Cupid didn’t strike immediately – Pete admits he had a crush on another girl at the time – but they eventually ran into each other online. It was Becky who first asked Pete out, and it was after their first date, swing dancing at CJ’s in Moscow, when he first saw how fun and spontaneous she could be, that he realized he might have stumbled into something special.

He had just accepted a job in Walla Walla, but they made it work, keeping in touch throughout the weeks by chatting over the phone and online, and visiting each other on alternating weekends.

“Over the first few months she started cluing me in about the health issues she had and the cancer she had as a child. But honestly, for me, it was kind of a non-factor for me because of how much I liked her,” he said.

They had been dating for nearly two years when he asked her to be his wife, and in March 2007 they were married.

He moved back to the area, and they lived together in Moscow. They went on trips together to Hawaii, Mexico, Florida, several times to Canada and to Las Vegas for her 21st birthday.

She liked horror and science fiction movies, the Latah County fair, and was willing to put up with his obsession with baseball.

Pete said his favorite memories with her were just the two of them at home, watching television or playing games or with their cats. He often was working multiple jobs, and said he enjoyed knowing he was coming home to her at the end of the day.

Because Becky didn’t have much confidence in her driving, each year Pete took her to Spokane for her checkup with her cardiologist.

For several years, he remembers them seeming fairly routine. There would be an echocardiogram to see how her heart was doing, and the doctor would say she was doing about the same, perhaps make an adjustment to her medication.

But when they went in for their checkup in the fall of 2012, the routine changed.

She was told her heart was failing, that she needed a transplant for both her heart and one lung.

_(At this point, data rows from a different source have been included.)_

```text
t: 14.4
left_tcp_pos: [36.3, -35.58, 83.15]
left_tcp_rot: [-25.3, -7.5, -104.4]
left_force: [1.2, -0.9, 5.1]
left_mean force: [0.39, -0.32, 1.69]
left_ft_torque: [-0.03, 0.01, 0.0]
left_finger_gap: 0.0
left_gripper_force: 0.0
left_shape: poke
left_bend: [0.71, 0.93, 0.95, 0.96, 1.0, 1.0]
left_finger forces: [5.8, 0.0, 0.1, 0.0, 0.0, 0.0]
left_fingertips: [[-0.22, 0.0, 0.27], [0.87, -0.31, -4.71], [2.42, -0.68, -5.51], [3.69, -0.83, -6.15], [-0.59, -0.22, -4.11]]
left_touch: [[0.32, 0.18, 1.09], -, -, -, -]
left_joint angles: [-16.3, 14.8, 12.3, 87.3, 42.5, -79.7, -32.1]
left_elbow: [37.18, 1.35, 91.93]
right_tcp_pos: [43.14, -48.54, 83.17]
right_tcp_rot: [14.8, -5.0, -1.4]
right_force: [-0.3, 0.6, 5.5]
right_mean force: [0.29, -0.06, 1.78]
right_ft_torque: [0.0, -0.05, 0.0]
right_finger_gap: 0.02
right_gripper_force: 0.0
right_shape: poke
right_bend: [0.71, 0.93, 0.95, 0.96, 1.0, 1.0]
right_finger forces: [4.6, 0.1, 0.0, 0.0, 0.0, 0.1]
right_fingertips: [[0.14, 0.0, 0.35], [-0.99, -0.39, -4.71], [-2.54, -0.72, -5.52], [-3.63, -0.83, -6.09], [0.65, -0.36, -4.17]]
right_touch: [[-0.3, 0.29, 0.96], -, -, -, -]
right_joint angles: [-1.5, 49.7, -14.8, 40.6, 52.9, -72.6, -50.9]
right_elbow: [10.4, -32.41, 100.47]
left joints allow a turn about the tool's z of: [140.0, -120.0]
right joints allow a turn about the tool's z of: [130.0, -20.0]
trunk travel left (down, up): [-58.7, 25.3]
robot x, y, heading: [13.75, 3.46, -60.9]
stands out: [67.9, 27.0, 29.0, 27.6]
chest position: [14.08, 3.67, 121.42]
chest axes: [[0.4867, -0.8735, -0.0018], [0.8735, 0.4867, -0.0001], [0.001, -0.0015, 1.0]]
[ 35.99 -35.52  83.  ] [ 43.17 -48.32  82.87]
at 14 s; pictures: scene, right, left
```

Over the next 18 months that hope for a transplant rose, then was later dashed. Becky died at home with family April 16, 2014, from complications due to heart failure.

‘Mini bucket list’

Before the end, however, was also a trip to the Oregon Coast, where, her mother said, Becky wanted to dip her toes in the ocean. There was a first helicopter ride and a first sip of sake, which Becky had always wanted to try.

They were things on a sort of “mini bucket list” Donna said, and through most of it, Becky wore the smile she was well-known for.

There weren’t too many things on her list because Becky had lived her whole life like it was a bucket list, Donna said.

When she was 3 years old they weren’t sure whether she was to live, and they are grateful to have had her for as much longer as they did.

“But it was long enough, so many years between, we kind of forgot about that part,” Delbert added.